Abstract

Aims: This study aims to analyze the effect of penetrating and blunt trauma on ocular axial length. Settings and Design: This is a retrospective study. Subjects and Methods: Seventy cases of unilateral ocular trauma visited between January 2012 and January 2015. Blunt and penetrating groups were formed based on the nature of injury. Mode, nature, age at injury, and presenting age were noted. Best-corrected visual acuity, axial length, keratometry, and biometric values of both eyes were documented. Factors statistically associated with changes in axial length in traumatic eyes were measured. Results: Mean axial length in penetrating trauma group was 25.31 mm (standard deviation [SD]: 1.75), and in blunt trauma group was 24.05 mm (SD: 1.13). Using regression analysis, if the axial length in control eye increases by 1 mm, then in the traumatic eye, it increases by 1.34 mm.
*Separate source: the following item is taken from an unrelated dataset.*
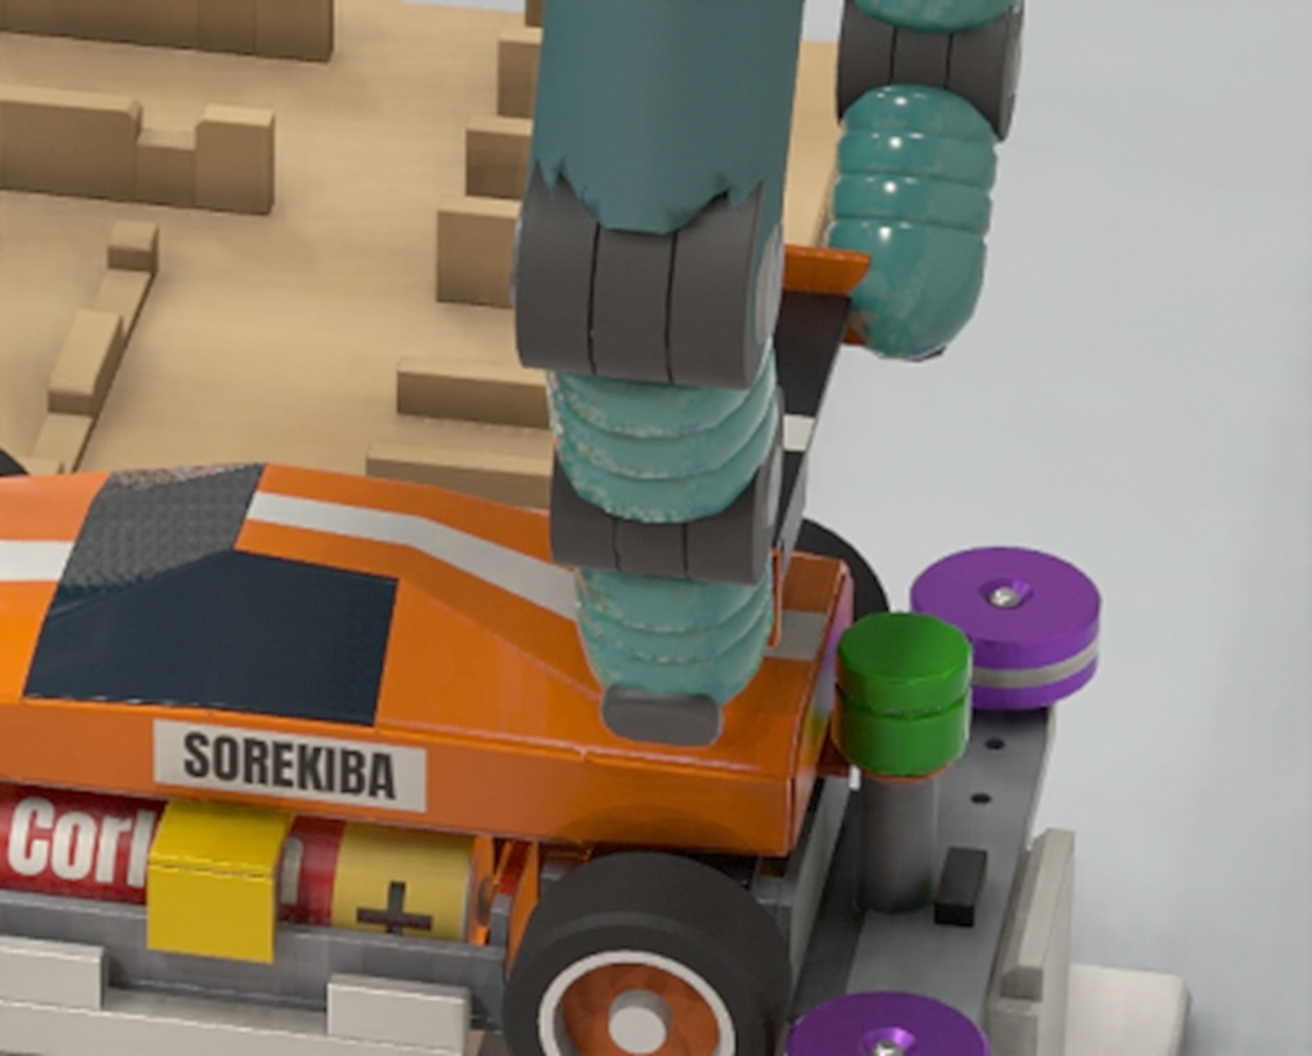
Similarly, age at injury, penetrating trauma and longer duration between injury and presentation were statistically significant factors associated with increase in axial length in the traumatic eyes. Conclusions: Elongation of the eyeball is significantly greater in penetrating trauma than in blunt trauma. Trauma at a younger age; presentation at a later age and penetrating type of trauma are statistically significant factors associated with an increase in axial length in the traumatic eye.